Pourquoi Samuel Paty n'a-t-il pas fait l'objet d'une protection policière ?

Pourquoi Samuel Paty n'a-t-il pas fait l'objet d'une protection policière ?
Police

DRAME - Une note confidentielle des services de renseignement relate en détail les faits survenus au collège du Bois d'Aulne depuis le 5 octobre. Le conflit avec un des parents d'élèves y est consigné, tout comme les menaces téléphoniques reçues par le principal et le collège. Reste une question : pourquoi l'enseignant n'a-t-il pas bénéficié d'une protection policière ?

Il avait été entendu au commissariat le 12 octobre dernier et avait déposé une plainte.
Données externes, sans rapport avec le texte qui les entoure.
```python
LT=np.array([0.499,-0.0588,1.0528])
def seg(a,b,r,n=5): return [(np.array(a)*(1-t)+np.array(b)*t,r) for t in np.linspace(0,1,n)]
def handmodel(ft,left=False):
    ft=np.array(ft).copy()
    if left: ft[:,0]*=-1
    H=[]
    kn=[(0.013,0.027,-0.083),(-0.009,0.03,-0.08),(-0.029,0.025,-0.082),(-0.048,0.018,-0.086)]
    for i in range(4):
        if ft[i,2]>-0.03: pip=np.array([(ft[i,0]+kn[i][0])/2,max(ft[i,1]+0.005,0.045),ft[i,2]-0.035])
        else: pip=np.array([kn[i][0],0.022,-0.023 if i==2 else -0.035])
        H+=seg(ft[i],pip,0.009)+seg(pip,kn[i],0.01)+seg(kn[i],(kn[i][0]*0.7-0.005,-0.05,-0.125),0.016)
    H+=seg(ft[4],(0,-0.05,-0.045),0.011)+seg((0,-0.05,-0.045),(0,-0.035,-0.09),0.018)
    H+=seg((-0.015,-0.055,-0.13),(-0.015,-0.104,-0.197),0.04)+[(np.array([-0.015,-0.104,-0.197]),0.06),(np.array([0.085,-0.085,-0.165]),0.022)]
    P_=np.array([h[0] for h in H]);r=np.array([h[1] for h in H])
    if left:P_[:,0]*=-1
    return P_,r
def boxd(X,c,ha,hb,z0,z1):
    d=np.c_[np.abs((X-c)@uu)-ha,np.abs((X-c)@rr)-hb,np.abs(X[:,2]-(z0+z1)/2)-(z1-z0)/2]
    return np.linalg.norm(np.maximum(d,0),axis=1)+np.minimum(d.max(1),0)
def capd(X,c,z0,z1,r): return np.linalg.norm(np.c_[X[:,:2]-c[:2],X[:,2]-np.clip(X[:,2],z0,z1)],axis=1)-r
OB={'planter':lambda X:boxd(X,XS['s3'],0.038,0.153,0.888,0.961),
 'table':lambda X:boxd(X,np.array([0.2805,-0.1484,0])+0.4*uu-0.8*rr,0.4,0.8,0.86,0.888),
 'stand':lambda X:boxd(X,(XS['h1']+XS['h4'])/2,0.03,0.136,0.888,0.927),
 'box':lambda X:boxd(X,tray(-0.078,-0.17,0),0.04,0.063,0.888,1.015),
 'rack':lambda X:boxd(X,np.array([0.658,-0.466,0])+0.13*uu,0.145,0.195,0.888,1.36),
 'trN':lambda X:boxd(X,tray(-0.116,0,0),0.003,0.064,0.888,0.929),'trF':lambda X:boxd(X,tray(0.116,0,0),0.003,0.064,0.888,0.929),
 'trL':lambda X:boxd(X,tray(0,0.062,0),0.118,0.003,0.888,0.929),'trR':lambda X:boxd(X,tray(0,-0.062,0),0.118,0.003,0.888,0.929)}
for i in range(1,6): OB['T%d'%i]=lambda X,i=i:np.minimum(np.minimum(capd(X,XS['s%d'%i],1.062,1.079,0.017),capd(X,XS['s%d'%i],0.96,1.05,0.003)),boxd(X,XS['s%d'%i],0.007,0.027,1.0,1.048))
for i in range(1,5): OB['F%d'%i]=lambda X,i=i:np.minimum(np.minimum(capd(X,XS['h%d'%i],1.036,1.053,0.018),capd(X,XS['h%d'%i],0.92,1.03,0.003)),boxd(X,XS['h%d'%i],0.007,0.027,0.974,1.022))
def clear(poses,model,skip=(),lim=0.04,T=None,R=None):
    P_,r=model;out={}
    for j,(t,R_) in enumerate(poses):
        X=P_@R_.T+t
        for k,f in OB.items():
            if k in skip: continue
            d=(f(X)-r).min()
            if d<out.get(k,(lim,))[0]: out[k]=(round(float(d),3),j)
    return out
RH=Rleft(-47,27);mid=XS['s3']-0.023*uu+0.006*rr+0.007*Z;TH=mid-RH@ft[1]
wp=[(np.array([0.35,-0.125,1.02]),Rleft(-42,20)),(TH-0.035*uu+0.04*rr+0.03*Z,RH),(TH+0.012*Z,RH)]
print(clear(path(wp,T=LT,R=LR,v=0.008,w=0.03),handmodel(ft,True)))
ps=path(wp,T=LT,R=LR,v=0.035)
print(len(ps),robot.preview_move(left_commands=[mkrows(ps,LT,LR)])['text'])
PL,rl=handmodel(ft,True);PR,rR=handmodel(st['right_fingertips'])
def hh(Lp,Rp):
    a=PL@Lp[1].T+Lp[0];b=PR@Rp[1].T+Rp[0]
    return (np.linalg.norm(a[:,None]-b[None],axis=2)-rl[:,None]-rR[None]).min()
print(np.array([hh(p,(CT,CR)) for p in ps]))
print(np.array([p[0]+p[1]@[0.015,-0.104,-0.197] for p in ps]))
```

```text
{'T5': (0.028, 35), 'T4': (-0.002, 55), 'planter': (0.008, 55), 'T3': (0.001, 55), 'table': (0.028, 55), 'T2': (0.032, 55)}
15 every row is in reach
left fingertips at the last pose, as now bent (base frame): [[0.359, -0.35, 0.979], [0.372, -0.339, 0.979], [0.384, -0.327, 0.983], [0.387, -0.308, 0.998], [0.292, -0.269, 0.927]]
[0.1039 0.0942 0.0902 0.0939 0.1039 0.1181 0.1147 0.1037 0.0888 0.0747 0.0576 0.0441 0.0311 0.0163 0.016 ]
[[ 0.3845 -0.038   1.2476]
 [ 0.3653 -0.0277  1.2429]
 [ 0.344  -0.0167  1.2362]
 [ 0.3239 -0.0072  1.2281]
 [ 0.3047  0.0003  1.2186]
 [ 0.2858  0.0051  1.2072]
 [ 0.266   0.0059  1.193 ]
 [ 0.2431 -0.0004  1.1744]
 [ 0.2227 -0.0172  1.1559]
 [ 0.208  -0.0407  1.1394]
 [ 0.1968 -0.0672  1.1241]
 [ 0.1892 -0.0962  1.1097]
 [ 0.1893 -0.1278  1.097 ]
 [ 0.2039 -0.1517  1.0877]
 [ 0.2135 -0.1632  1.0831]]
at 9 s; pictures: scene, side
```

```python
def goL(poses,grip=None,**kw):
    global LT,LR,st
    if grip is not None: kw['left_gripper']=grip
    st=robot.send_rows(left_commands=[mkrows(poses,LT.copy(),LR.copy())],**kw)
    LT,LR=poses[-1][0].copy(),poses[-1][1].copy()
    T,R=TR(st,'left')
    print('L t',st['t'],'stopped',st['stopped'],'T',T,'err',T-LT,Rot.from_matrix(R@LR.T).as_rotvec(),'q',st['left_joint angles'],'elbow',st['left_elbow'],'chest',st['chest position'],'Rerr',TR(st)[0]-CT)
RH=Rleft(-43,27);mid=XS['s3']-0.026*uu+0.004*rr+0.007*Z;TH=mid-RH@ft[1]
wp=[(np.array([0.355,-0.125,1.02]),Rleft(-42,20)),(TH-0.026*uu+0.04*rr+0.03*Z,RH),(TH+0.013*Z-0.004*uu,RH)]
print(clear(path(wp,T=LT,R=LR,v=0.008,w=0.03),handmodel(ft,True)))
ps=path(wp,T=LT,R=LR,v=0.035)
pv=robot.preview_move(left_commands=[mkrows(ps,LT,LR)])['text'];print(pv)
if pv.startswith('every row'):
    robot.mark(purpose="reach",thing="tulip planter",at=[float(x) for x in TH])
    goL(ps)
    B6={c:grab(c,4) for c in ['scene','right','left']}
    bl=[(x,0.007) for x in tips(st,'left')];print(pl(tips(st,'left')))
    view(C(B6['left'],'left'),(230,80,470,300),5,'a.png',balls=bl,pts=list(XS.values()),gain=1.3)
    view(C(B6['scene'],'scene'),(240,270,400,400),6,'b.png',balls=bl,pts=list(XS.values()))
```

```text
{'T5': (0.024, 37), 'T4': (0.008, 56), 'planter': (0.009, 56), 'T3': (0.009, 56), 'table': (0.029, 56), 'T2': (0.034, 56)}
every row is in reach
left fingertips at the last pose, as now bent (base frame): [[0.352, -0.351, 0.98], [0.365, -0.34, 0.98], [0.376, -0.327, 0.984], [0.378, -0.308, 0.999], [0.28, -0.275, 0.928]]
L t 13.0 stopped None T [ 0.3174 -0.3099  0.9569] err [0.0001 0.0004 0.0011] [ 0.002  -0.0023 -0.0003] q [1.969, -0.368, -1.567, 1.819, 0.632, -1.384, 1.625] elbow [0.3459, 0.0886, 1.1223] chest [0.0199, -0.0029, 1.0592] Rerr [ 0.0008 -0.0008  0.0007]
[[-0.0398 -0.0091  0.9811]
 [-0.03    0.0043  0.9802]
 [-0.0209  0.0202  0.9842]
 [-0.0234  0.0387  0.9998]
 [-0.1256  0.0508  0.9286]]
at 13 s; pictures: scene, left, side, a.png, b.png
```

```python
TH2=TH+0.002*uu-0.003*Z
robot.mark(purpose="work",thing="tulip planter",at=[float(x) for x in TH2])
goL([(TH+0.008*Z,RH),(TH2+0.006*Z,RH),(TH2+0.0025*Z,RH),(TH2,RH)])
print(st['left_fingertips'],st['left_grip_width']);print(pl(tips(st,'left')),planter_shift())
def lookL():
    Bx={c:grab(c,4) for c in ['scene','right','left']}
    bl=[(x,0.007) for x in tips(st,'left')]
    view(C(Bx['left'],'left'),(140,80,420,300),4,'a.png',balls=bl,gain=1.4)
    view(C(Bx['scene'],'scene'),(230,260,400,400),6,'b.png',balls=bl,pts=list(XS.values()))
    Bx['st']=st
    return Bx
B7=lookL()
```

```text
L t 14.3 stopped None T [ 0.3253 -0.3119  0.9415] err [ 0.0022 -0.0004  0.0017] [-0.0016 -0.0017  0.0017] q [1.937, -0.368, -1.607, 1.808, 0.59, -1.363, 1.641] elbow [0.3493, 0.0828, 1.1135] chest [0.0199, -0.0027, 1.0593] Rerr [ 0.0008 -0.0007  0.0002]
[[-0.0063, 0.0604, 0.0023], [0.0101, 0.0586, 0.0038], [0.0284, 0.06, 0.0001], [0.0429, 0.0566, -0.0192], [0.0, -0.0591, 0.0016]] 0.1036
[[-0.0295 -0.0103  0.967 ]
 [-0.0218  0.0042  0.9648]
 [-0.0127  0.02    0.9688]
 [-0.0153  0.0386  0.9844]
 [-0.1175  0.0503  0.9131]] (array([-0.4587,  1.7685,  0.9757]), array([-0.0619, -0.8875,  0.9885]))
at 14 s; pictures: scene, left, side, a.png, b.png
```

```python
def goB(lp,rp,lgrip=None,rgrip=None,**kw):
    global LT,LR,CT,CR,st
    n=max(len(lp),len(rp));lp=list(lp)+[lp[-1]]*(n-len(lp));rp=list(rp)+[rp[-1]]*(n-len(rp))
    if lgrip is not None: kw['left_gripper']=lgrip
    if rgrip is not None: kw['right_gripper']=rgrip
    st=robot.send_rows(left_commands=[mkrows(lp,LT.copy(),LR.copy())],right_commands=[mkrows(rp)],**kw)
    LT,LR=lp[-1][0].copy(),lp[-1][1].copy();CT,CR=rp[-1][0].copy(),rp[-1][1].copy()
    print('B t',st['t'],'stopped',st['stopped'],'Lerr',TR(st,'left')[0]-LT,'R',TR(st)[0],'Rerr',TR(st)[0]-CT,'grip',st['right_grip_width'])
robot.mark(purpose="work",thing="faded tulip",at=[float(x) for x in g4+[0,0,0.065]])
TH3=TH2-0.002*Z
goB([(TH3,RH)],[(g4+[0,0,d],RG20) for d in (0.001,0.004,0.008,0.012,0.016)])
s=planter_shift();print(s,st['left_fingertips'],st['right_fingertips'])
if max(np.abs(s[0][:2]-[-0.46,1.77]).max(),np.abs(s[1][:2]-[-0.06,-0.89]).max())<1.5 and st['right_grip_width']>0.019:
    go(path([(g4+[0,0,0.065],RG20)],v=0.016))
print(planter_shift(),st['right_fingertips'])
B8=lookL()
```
Alors pourquoi Samuel Paty, le professeur de 47 ans, assassiné par décapitation par un jeune islamiste russe d'origine tchétchène, n'a-t-il pas fait l'objet d'une protection policière, au vu des menaces dont il était la cible ? Entre le cours du lundi 5 octobre où il avait présenté la caricature qui lui a coûté la vie et l’assassinat du professeur vendredi 16 octobre en fin d’après-midi à Conflans-Sainte-Honorine, à moins de 300 mètres de l'établissement dans lequel il enseignait l'histoire et la géographie, l’Education nationale a-t-elle joué son rôle et pris la mesure des tensions ? Autant de questions auxquelles l’enquête devra tenter d'apporter des éclaircissements. 

Seule certitude à ce stade des investigations, les menaces qui visaient l'enseignant ont fait l'objet de remontées et ont été prises très au sérieux par les services de renseignements. Dans une note confidentielle datée du début de la semaine, les policiers y relatent en détail les faits survenus au collège du Bois d'Aulne et le cours consacré à la liberté d'expression du professeur d'histoire. Le conflit avec un des parents d'élèves y est également consigné, ainsi que les menaces téléphoniques reçues par le principal et le collège à la suite d'une vidéo désignant le professeur d'histoire à la vindicte pour avoir montré des caricatures de Mahomet. "La communication entre la direction et les familles a visiblement permis d’apaiser les tensions", conclut la note.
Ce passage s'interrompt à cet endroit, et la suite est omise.